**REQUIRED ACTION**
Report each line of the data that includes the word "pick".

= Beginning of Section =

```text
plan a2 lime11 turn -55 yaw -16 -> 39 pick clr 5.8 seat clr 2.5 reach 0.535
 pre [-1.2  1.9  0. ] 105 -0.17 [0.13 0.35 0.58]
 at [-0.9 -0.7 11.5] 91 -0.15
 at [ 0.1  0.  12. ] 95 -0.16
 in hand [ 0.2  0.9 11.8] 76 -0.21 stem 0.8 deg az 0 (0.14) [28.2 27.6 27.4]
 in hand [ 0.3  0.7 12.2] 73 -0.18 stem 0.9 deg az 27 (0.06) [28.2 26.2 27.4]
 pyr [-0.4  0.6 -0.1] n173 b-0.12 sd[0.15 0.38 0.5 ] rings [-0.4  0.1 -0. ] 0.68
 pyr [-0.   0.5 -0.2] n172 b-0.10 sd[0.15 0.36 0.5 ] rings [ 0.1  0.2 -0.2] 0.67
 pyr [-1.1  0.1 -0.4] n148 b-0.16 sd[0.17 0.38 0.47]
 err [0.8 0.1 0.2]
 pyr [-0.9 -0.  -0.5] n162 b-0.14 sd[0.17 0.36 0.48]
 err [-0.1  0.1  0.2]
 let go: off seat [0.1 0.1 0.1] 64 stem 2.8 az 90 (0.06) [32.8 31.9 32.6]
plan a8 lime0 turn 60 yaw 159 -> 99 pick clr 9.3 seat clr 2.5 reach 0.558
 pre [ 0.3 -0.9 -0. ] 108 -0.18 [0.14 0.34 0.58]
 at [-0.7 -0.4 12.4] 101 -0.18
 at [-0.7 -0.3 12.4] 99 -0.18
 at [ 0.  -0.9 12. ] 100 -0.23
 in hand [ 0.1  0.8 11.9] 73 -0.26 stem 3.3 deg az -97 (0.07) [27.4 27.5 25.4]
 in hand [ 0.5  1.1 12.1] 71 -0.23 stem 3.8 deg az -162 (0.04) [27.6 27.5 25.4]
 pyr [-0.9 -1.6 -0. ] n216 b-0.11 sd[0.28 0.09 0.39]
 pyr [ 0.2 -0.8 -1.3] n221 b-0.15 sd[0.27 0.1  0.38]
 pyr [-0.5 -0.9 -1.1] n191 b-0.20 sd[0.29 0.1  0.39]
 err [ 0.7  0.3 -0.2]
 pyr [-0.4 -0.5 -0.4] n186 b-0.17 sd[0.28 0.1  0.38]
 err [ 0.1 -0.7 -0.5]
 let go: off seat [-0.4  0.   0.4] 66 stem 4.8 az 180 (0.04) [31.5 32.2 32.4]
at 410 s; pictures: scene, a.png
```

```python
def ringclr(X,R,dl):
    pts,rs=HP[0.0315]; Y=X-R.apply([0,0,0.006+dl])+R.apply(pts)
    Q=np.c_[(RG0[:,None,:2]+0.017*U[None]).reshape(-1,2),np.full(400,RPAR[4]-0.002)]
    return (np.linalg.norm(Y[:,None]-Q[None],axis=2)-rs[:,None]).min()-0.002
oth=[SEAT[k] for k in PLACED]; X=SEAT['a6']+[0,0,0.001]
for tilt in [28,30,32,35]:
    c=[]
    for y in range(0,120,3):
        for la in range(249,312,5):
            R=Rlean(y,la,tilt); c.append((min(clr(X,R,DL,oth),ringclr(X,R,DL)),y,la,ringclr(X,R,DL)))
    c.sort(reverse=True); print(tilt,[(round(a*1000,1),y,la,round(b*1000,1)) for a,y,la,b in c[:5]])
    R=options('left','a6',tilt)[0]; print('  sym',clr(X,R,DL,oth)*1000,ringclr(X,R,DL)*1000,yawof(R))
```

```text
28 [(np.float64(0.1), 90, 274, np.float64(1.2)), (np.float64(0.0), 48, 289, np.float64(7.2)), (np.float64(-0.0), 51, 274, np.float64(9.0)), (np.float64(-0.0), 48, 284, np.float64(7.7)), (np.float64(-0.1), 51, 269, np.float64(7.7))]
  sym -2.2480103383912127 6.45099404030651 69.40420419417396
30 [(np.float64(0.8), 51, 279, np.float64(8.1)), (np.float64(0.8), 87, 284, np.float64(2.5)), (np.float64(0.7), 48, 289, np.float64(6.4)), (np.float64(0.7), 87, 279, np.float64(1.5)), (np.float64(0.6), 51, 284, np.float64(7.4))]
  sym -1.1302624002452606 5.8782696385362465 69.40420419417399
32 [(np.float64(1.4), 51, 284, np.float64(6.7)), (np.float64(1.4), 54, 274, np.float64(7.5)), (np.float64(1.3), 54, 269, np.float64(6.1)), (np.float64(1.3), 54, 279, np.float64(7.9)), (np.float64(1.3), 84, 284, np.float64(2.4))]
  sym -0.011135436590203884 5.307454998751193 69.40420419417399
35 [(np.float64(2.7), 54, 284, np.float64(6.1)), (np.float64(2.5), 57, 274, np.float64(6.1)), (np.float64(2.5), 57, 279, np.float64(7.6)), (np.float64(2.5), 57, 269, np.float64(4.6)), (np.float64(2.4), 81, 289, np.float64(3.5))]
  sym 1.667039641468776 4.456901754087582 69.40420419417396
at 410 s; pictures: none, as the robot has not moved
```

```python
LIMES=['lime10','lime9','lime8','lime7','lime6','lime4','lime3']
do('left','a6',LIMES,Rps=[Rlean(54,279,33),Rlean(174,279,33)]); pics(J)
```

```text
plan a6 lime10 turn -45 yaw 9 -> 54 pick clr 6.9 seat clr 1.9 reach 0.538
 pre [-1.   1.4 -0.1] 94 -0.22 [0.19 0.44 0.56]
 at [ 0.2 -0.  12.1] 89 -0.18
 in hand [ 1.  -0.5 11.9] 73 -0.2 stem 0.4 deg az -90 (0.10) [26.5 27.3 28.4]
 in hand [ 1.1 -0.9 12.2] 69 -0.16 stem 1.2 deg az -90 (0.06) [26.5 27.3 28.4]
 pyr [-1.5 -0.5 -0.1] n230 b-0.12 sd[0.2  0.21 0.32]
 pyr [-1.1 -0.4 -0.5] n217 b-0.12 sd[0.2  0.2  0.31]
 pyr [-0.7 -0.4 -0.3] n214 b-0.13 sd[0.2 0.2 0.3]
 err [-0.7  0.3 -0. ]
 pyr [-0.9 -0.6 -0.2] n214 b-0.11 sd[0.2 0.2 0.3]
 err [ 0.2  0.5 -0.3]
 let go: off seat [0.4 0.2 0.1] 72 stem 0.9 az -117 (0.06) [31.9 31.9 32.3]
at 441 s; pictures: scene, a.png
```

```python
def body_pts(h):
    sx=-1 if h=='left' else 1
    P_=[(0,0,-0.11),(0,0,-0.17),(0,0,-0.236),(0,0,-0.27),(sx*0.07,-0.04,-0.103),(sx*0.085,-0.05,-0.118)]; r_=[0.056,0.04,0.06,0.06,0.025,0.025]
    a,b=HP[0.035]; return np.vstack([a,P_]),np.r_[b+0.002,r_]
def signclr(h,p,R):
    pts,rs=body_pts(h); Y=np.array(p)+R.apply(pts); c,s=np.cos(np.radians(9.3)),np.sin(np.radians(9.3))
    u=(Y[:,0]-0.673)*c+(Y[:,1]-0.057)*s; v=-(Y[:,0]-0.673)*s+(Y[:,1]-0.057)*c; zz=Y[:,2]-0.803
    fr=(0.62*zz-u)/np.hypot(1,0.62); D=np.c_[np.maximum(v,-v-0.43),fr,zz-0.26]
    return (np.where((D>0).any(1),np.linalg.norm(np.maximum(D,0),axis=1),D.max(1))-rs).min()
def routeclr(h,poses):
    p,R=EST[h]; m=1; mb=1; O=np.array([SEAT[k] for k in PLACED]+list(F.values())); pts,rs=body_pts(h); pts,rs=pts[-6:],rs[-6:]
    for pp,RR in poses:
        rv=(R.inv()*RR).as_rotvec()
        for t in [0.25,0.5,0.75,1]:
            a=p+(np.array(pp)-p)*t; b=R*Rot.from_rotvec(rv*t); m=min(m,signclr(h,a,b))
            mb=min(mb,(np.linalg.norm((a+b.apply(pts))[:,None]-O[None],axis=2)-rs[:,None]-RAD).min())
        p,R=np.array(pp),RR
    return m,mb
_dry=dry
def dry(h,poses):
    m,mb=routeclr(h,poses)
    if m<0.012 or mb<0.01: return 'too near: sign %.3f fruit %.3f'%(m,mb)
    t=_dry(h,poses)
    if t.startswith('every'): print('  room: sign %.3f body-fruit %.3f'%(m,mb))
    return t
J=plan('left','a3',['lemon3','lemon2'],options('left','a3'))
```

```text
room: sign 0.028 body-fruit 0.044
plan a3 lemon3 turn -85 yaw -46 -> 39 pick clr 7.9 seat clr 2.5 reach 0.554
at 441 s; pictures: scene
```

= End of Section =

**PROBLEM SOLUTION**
plan a2 lime11 turn -55 yaw -16 -> 39 pick clr 5.8 seat clr 2.5 reach 0.535
plan a8 lime0 turn 60 yaw 159 -> 99 pick clr 9.3 seat clr 2.5 reach 0.558
plan a6 lime10 turn -45 yaw 9 -> 54 pick clr 6.9 seat clr 1.9 reach 0.538
plan a3 lemon3 turn -85 yaw -46 -> 39 pick clr 7.9 seat clr 2.5 reach 0.554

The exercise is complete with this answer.